How do ships prevent people from going overboard?
By law, railings have to be 42 inches tall, Professor Klein said. There were efforts to make the railings taller by about another foot, he said, after Congress began considering legislation to tighten security on ships in 2005. But in 2010, when Congress passed the Cruise Vessel Security and Safety Act, the railing height requirements were set at the current standard, he said.
The railing height is designed to keep passengers safe along ship promenades, said Brian Salerno, the senior vice president for Maritime policy at CLIA.
“The vast majority of cases are either reckless behavior or some form of intentional act,” Mr. Salerno said. “People don’t just inadvertently fall over the side of a ship.”
Professor Klein said cruise ships could limit the risks of passengers falling overboard if they limited alcohol consumption, increased railing heights and installed technology that senses when a heavy object has fallen from the ship.
The 2010 law directed cruise ships to begin developing and installing such technology, Mr. Salerno said.
It took years to create a video-surveillance system that would be sensitive enough to detect a person falling overboard and alarm a ship’s crew but that wouldn’t be triggered by other objects, like a sea gull flying by, he said. Some ships have already begun installing such systems, Mr. Salerno said.
Bartenders on cruises are also trained to watch for excessive drinking, said Robert Kritzman, a partner at Clyde & Co., an international law firm in Miami, who advises cruise companies.
“The general policy is the same as anywhere else: Once somebody becomes excessively intoxicated, you stop serving,” he said.
Carnival Corp. said the “only way to go overboard is to purposefully climb up and over the safety barriers.”
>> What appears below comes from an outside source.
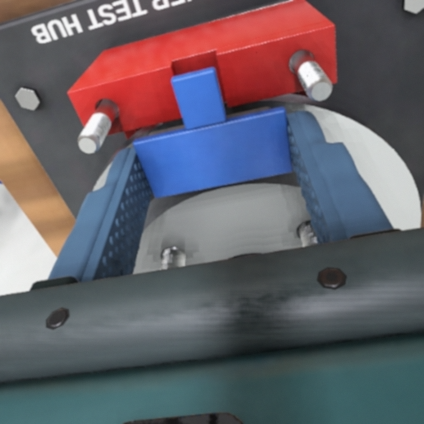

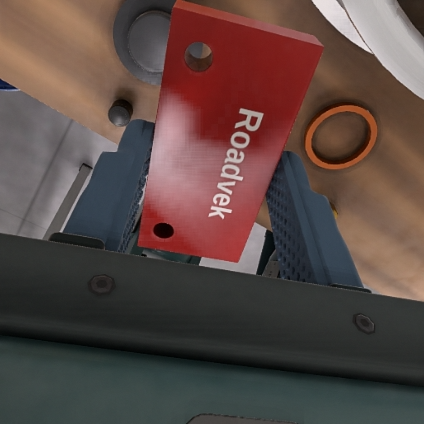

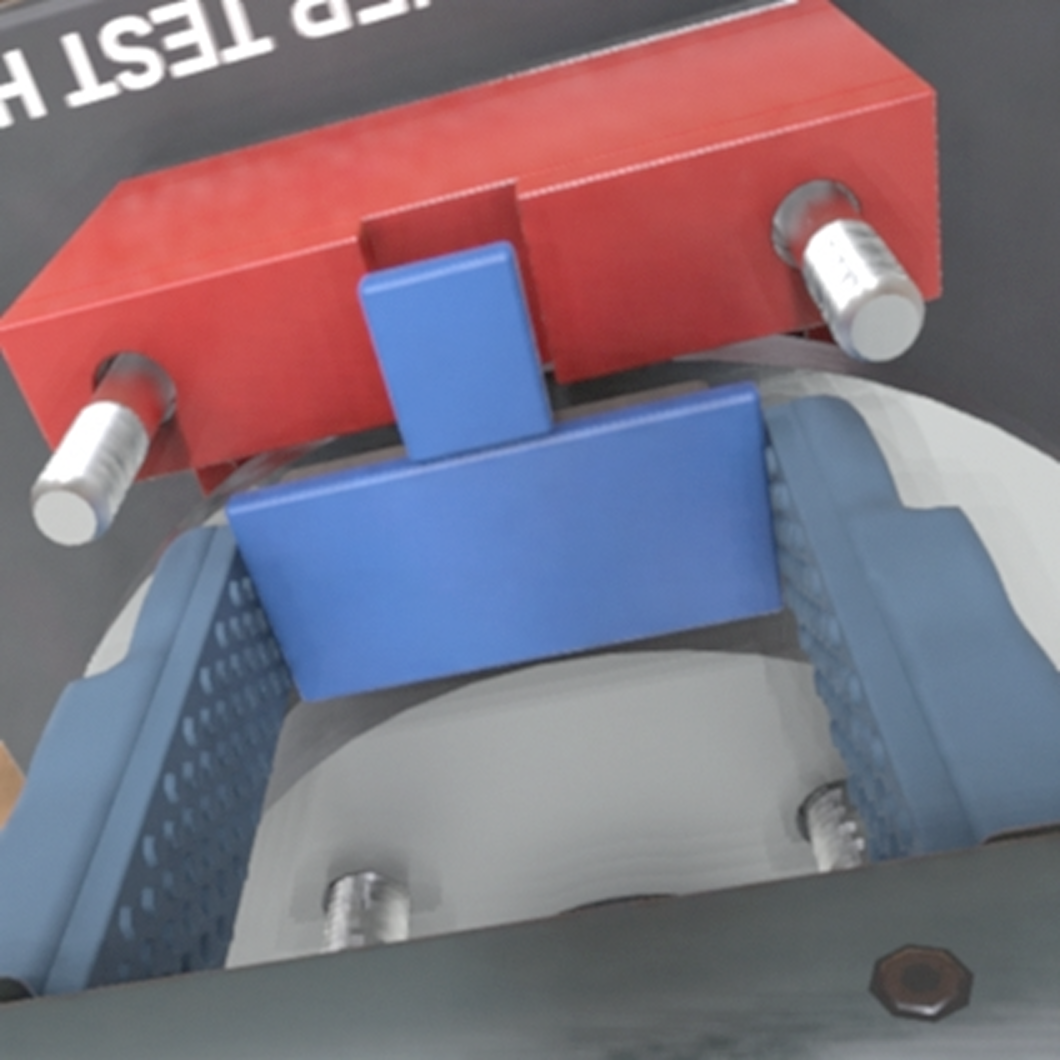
“Cruise ships have safety barriers in all public areas that are regulated by U.S. Coast Guard standards that prevent a guest from falling off,” the company said in a statement that thanked the Coast Guard and the mariner who found Mr. Grimes. “Guests should never ever climb up on the rails.”
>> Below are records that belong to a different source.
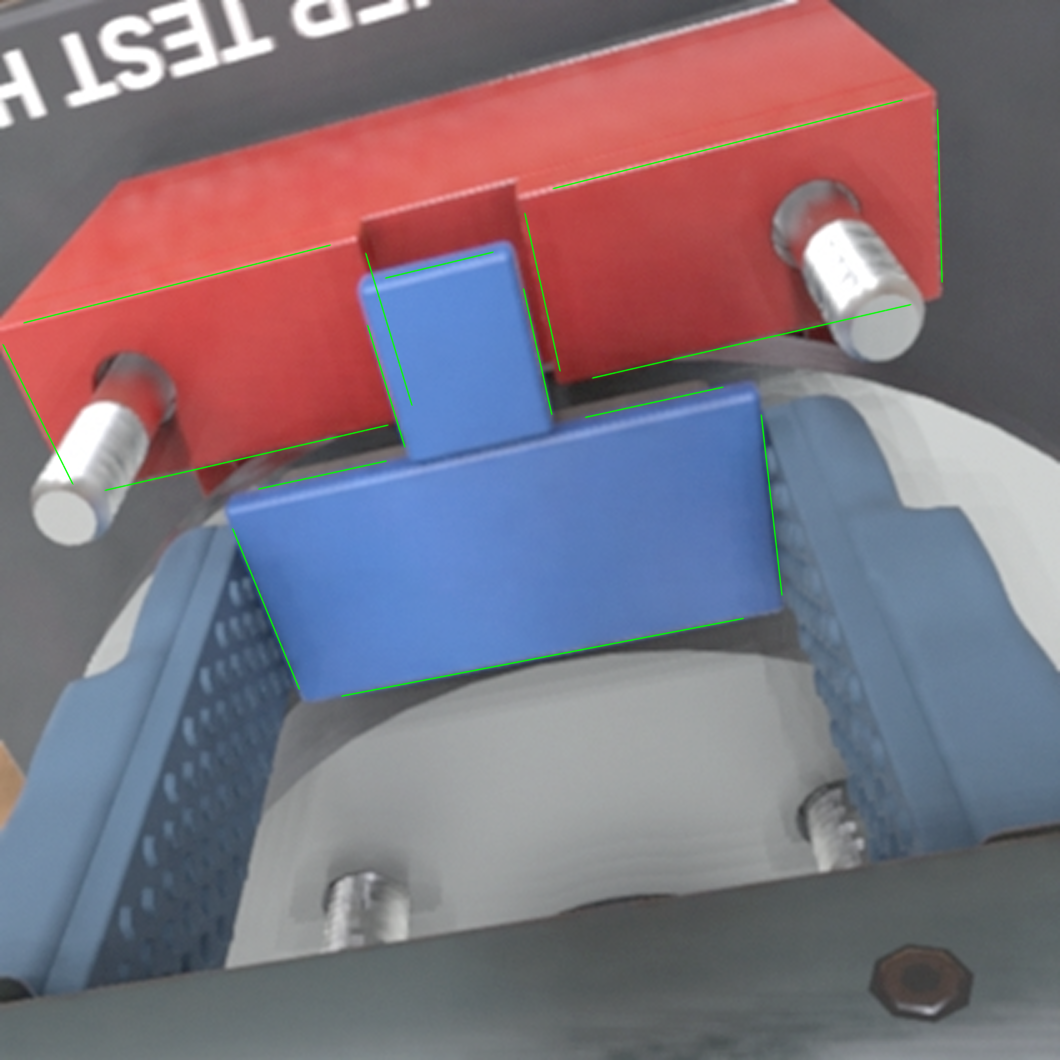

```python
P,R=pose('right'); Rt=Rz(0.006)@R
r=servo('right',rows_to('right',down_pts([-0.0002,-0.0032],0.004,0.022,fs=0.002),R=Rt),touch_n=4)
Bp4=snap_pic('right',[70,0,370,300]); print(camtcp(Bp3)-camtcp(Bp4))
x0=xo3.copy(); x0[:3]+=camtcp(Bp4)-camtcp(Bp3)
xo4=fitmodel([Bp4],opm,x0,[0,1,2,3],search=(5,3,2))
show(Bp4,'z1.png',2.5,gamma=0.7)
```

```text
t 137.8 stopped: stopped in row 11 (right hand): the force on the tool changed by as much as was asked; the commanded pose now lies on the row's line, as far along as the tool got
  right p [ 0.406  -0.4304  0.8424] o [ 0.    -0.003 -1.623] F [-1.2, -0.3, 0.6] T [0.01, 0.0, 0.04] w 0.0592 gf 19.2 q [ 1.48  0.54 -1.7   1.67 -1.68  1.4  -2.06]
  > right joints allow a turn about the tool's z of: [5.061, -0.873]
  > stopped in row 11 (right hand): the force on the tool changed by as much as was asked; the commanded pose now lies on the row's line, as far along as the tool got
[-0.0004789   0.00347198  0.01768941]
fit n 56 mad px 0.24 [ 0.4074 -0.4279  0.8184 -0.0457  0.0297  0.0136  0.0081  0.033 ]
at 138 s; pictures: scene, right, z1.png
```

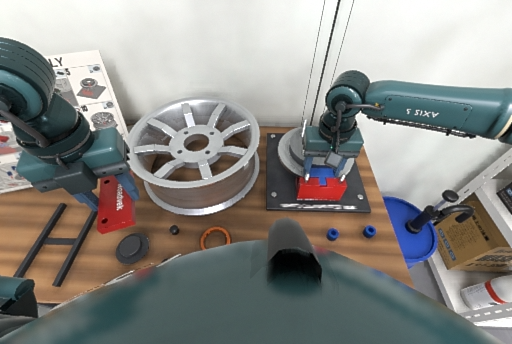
A spokesman did not respond to follow up questions about the incident or Carnival’s safety protocols.
What happens when the crew learns that a person has gone overboard?
Cruise ships have clear protocols for what to do when a person goes overboard, Mr. Kritzman said.
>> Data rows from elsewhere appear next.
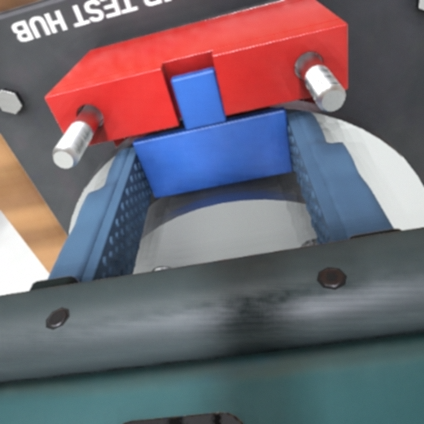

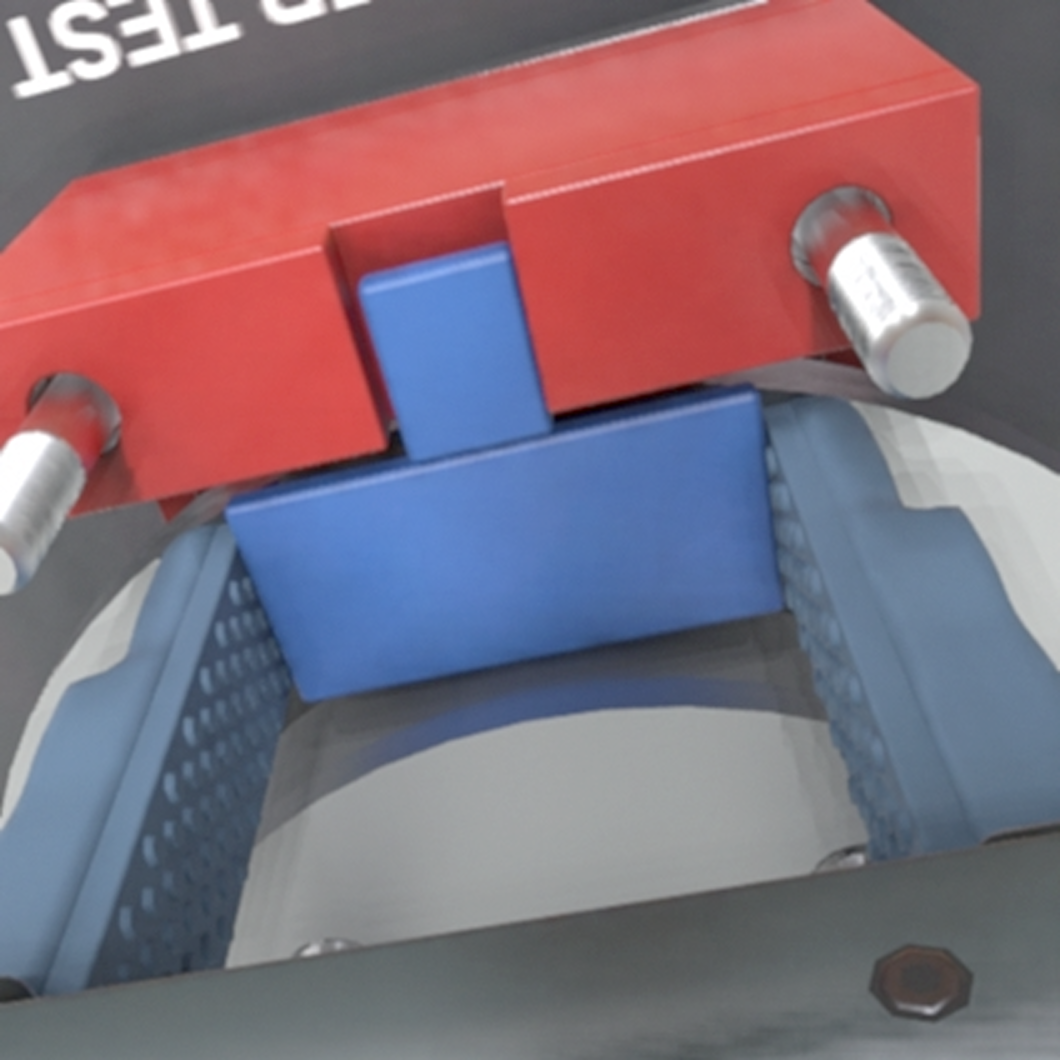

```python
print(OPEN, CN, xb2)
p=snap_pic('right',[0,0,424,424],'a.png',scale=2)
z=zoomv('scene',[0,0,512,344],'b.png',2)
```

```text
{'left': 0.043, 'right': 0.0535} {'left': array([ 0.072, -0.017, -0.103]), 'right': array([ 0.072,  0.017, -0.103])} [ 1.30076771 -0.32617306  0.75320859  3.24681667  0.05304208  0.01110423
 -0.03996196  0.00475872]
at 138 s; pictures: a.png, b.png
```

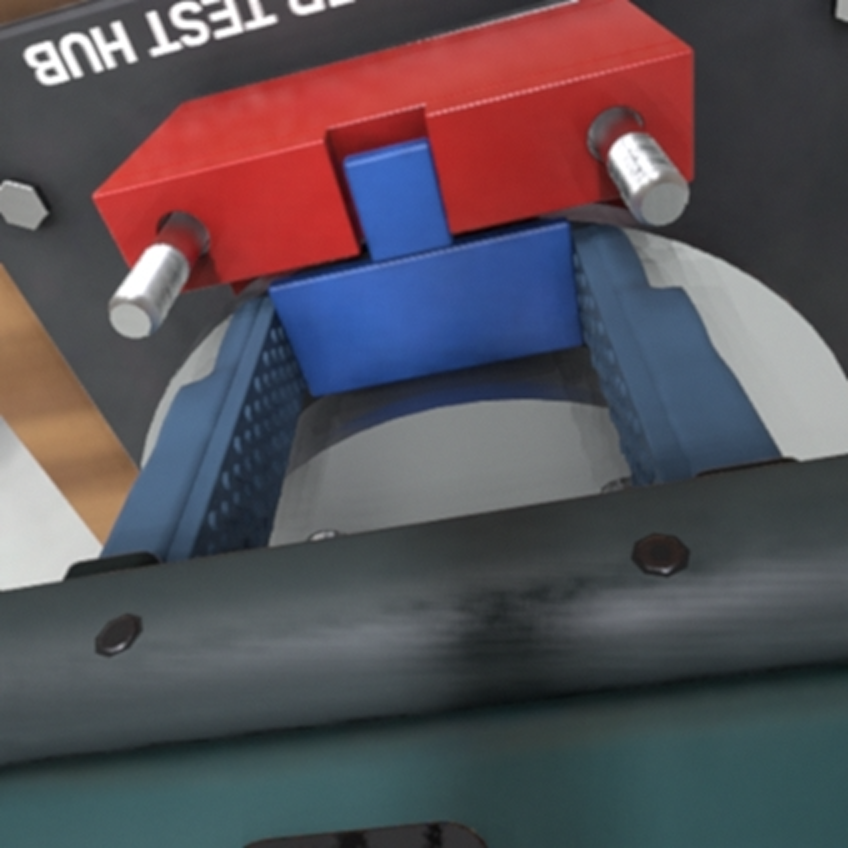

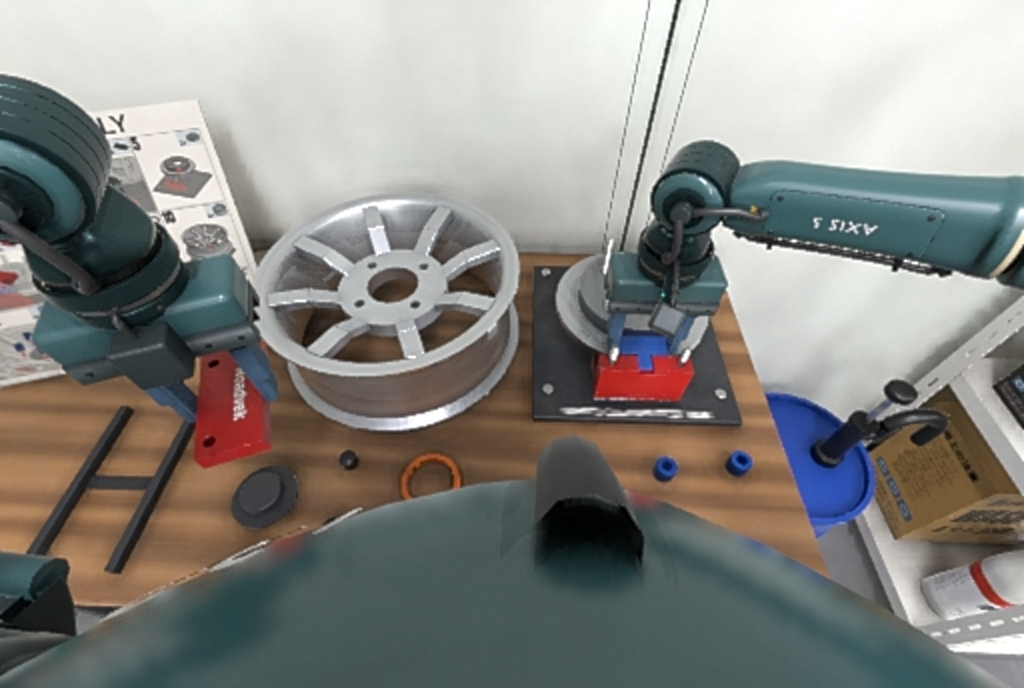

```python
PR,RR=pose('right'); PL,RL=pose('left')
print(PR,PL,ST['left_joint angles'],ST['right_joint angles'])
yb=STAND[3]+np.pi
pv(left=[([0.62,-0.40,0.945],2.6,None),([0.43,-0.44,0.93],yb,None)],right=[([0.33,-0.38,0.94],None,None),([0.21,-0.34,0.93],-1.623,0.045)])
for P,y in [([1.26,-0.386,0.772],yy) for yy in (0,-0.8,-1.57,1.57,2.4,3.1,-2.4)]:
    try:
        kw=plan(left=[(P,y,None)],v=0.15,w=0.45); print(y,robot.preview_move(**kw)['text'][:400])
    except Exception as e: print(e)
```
Once the crew members learn that a person has gone overboard, they immediately inform the Coast Guard, stop the ship and turn around to help find the missing passenger. Often, smaller, fast boats are deployed from the ship to search for the person, Mr. Kritzman said.
The circumstances around the recent fall from the Carnival Valor, including the precise time that Mr. Grimes went overboard, remain unknown. The Coast Guard said it was investigating the incident.
Lieutenant Gross said that after the Coast Guard learned about the missing passenger, it launched a 45-foot patrol boat, a helicopter and a tracker plane to search for him. The Coast Guard set up a search area of more than 7,000 square nautical miles, roughly the size of Massachusetts, he said, and immediately alerted any mariners around the Gulf of Mexico to look for the man.
The Crinis, a bulk carrier, spotted Mr. Grimes about 20 miles south of Southwest Pass, a channel at the mouth of the Mississippi River.
Lt. Gross said he called the man’s mother and stepfather to tell them he had been found.
When he told them their son was stable and being treated at a hospital in New Orleans, he heard them cheer and cry.
Ms. White, who lives in Hampton, Va., and runs an anti-bullying organization, said she was flooded with relief when the ship announced that Mr. Grimes had been found alive.
“That was nothing but God that he survived,” she said.